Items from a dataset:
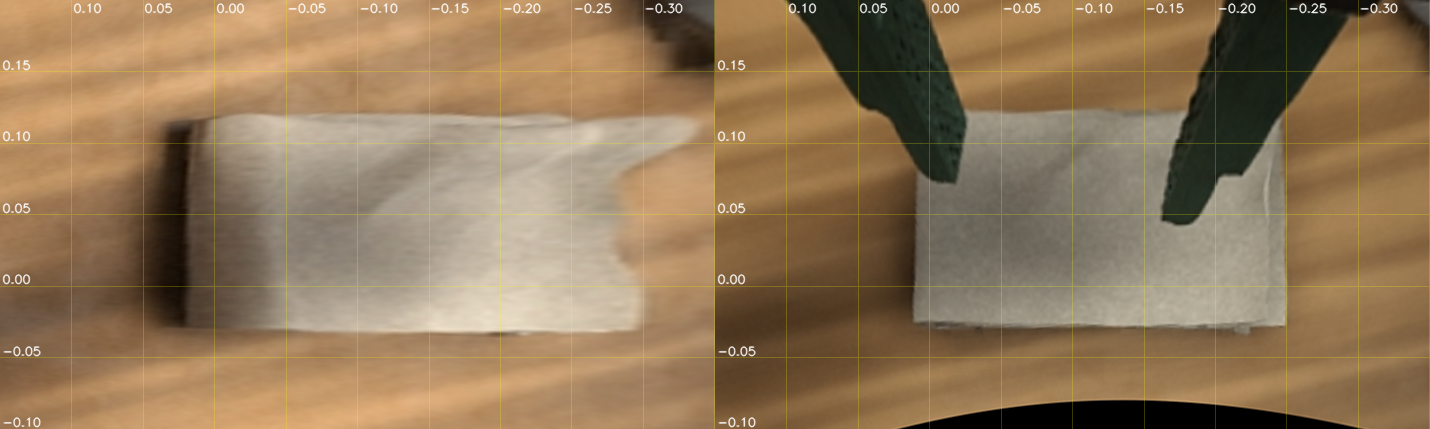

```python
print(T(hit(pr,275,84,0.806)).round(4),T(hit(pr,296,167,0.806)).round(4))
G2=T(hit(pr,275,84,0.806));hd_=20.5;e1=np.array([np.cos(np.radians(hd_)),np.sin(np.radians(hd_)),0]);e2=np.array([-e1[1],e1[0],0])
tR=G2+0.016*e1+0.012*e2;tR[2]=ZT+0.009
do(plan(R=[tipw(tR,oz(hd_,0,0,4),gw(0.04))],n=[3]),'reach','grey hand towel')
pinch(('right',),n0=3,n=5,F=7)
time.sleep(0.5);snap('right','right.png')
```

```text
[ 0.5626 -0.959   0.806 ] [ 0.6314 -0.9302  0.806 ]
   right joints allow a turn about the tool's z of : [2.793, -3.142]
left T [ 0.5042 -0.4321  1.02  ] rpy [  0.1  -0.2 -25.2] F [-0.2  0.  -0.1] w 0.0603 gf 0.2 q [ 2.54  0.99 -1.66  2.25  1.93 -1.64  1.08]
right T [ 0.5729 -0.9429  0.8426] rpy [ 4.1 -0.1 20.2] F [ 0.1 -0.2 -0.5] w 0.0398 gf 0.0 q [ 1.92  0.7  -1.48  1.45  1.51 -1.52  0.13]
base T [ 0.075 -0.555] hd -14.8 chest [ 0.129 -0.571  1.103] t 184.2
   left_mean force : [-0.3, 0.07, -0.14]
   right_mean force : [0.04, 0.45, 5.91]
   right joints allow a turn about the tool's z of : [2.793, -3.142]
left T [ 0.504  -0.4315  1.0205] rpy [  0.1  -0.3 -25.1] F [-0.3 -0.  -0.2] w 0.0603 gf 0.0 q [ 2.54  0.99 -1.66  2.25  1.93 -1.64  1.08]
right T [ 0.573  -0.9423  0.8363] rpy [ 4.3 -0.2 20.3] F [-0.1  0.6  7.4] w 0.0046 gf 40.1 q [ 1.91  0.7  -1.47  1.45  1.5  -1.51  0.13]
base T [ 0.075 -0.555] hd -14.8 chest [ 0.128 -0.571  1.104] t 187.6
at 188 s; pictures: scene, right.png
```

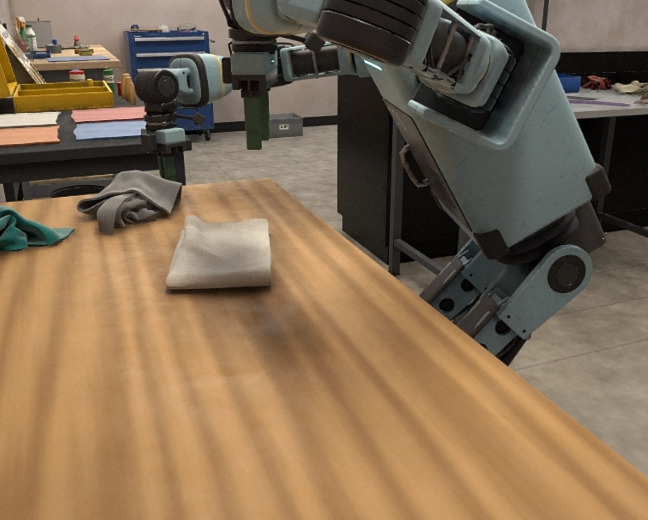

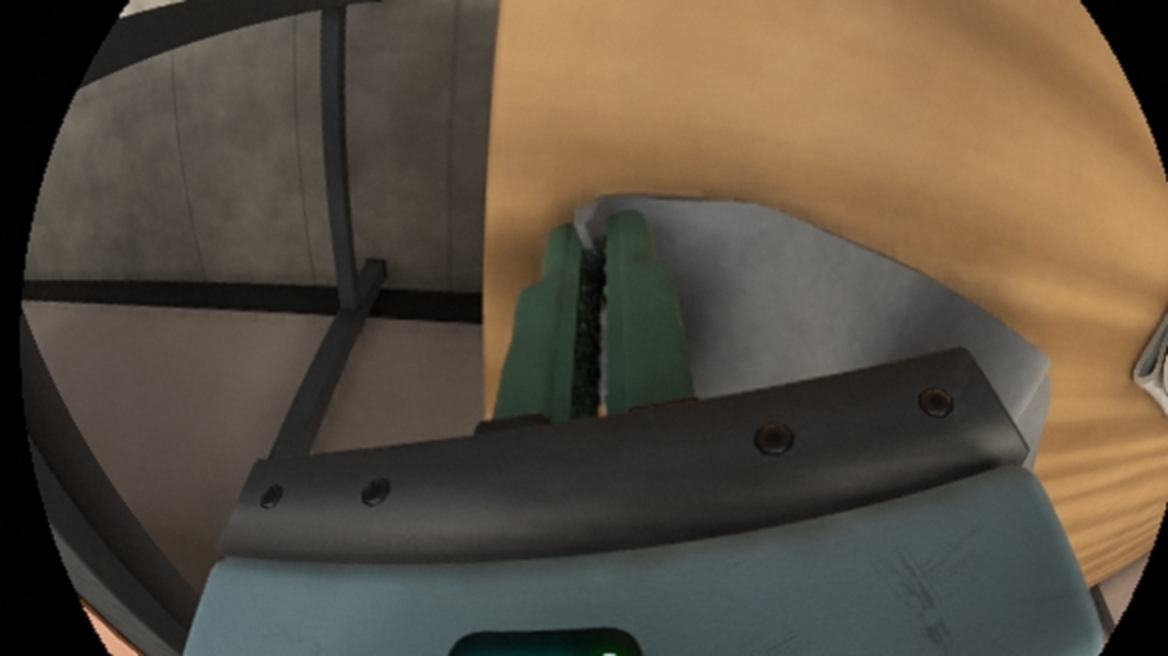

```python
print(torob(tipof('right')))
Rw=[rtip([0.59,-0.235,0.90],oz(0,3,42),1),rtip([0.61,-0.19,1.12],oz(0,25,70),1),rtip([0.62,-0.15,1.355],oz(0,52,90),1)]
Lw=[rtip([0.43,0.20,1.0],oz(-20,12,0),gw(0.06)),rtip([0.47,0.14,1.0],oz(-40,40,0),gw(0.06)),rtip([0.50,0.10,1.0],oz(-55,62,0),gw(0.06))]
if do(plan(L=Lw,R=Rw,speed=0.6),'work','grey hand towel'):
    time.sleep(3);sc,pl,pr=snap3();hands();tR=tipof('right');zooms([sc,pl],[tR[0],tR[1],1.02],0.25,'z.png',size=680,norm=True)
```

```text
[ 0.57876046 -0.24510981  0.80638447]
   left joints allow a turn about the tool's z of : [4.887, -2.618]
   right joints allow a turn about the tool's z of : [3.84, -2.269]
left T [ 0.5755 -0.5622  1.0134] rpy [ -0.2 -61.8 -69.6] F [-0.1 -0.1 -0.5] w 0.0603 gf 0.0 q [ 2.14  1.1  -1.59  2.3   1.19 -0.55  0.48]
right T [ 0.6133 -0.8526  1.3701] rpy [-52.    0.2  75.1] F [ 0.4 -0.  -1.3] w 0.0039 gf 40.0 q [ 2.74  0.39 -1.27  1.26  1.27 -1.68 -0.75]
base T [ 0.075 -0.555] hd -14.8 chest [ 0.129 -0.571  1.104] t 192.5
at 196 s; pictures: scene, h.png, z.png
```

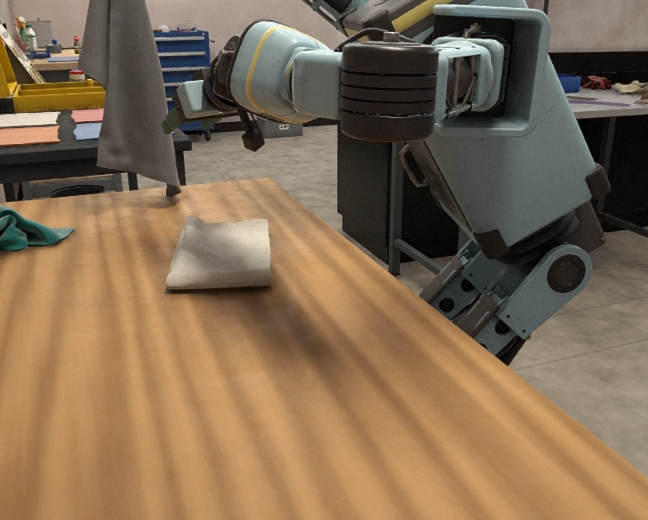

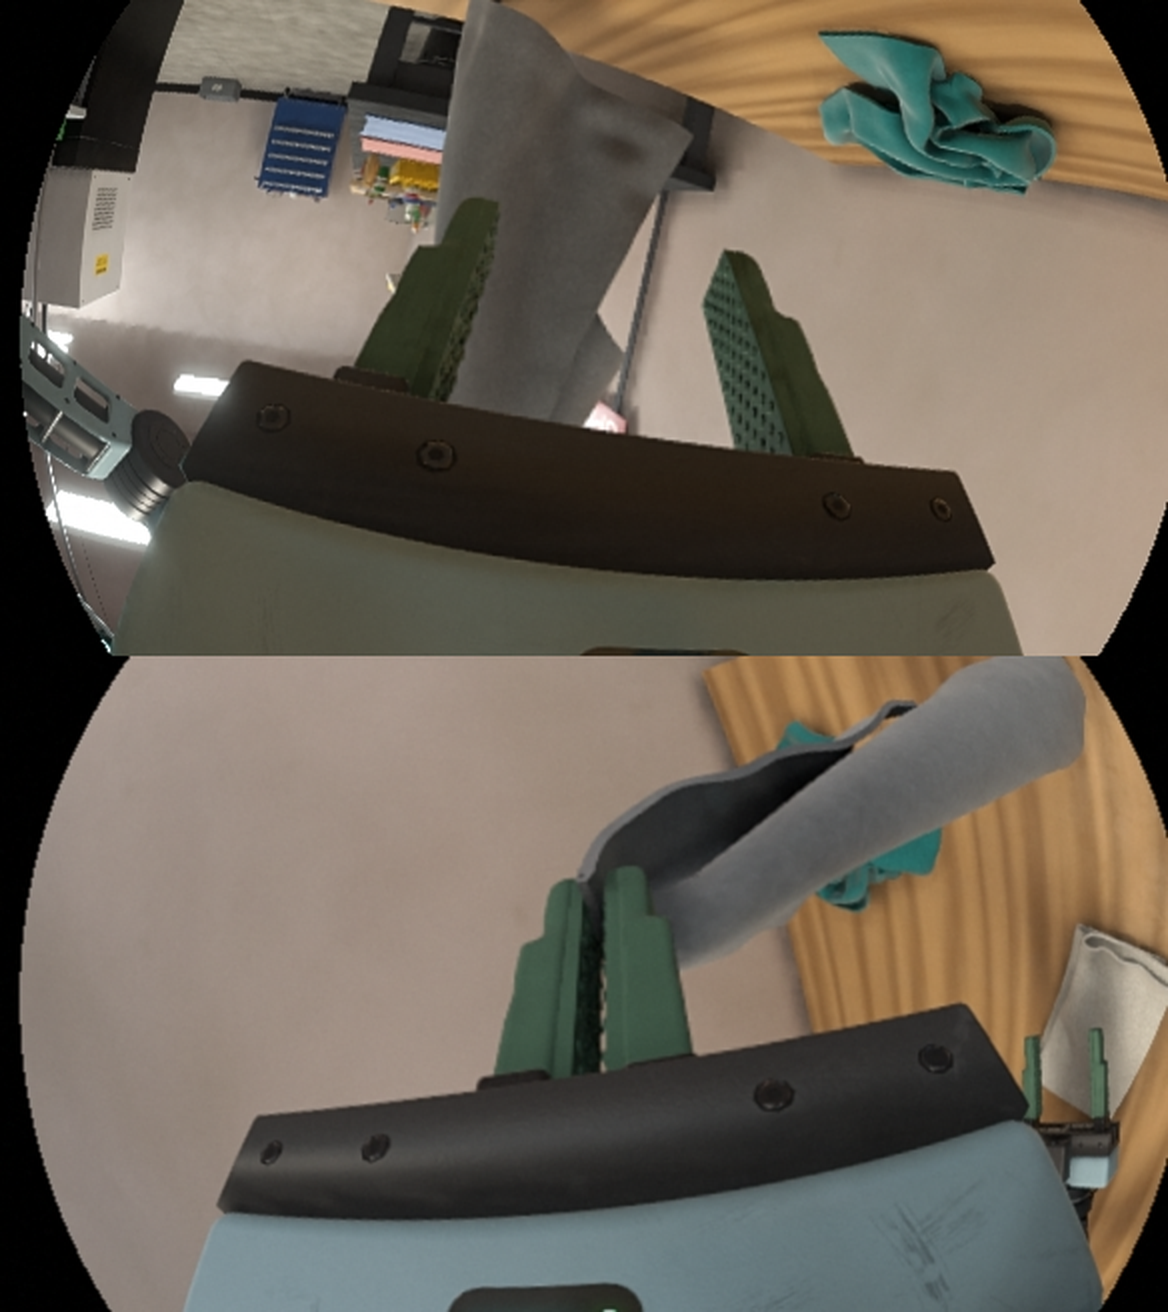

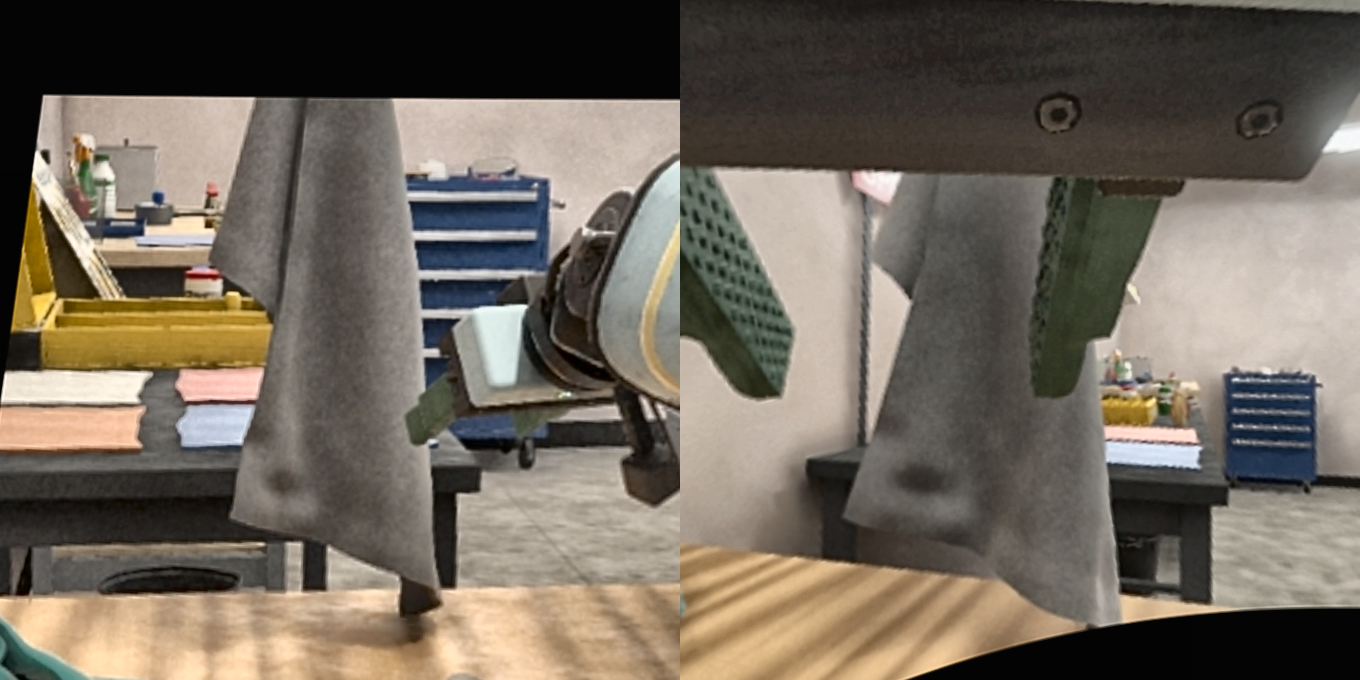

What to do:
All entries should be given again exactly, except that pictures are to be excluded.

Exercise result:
```python
print(T(hit(pr,275,84,0.806)).round(4),T(hit(pr,296,167,0.806)).round(4))
G2=T(hit(pr,275,84,0.806));hd_=20.5;e1=np.array([np.cos(np.radians(hd_)),np.sin(np.radians(hd_)),0]);e2=np.array([-e1[1],e1[0],0])
tR=G2+0.016*e1+0.012*e2;tR[2]=ZT+0.009
do(plan(R=[tipw(tR,oz(hd_,0,0,4),gw(0.04))],n=[3]),'reach','grey hand towel')
pinch(('right',),n0=3,n=5,F=7)
time.sleep(0.5);snap('right','right.png')
```

```text
[ 0.5626 -0.959   0.806 ] [ 0.6314 -0.9302  0.806 ]
   right joints allow a turn about the tool's z of : [2.793, -3.142]
left T [ 0.5042 -0.4321  1.02  ] rpy [  0.1  -0.2 -25.2] F [-0.2  0.  -0.1] w 0.0603 gf 0.2 q [ 2.54  0.99 -1.66  2.25  1.93 -1.64  1.08]
right T [ 0.5729 -0.9429  0.8426] rpy [ 4.1 -0.1 20.2] F [ 0.1 -0.2 -0.5] w 0.0398 gf 0.0 q [ 1.92  0.7  -1.48  1.45  1.51 -1.52  0.13]
base T [ 0.075 -0.555] hd -14.8 chest [ 0.129 -0.571  1.103] t 184.2
   left_mean force : [-0.3, 0.07, -0.14]
   right_mean force : [0.04, 0.45, 5.91]
   right joints allow a turn about the tool's z of : [2.793, -3.142]
left T [ 0.504  -0.4315  1.0205] rpy [  0.1  -0.3 -25.1] F [-0.3 -0.  -0.2] w 0.0603 gf 0.0 q [ 2.54  0.99 -1.66  2.25  1.93 -1.64  1.08]
right T [ 0.573  -0.9423  0.8363] rpy [ 4.3 -0.2 20.3] F [-0.1  0.6  7.4] w 0.0046 gf 40.1 q [ 1.91  0.7  -1.47  1.45  1.5  -1.51  0.13]
base T [ 0.075 -0.555] hd -14.8 chest [ 0.128 -0.571  1.104] t 187.6
at 188 s; pictures: scene, right.png
```



```python
print(torob(tipof('right')))
Rw=[rtip([0.59,-0.235,0.90],oz(0,3,42),1),rtip([0.61,-0.19,1.12],oz(0,25,70),1),rtip([0.62,-0.15,1.355],oz(0,52,90),1)]
Lw=[rtip([0.43,0.20,1.0],oz(-20,12,0),gw(0.06)),rtip([0.47,0.14,1.0],oz(-40,40,0),gw(0.06)),rtip([0.50,0.10,1.0],oz(-55,62,0),gw(0.06))]
if do(plan(L=Lw,R=Rw,speed=0.6),'work','grey hand towel'):
    time.sleep(3);sc,pl,pr=snap3();hands();tR=tipof('right');zooms([sc,pl],[tR[0],tR[1],1.02],0.25,'z.png',size=680,norm=True)
```

```text
[ 0.57876046 -0.24510981  0.80638447]
   left joints allow a turn about the tool's z of : [4.887, -2.618]
   right joints allow a turn about the tool's z of : [3.84, -2.269]
left T [ 0.5755 -0.5622  1.0134] rpy [ -0.2 -61.8 -69.6] F [-0.1 -0.1 -0.5] w 0.0603 gf 0.0 q [ 2.14  1.1  -1.59  2.3   1.19 -0.55  0.48]
right T [ 0.6133 -0.8526  1.3701] rpy [-52.    0.2  75.1] F [ 0.4 -0.  -1.3] w 0.0039 gf 40.0 q [ 2.74  0.39 -1.27  1.26  1.27 -1.68 -0.75]
base T [ 0.075 -0.555] hd -14.8 chest [ 0.129 -0.571  1.104] t 192.5
at 196 s; pictures: scene, h.png, z.png
```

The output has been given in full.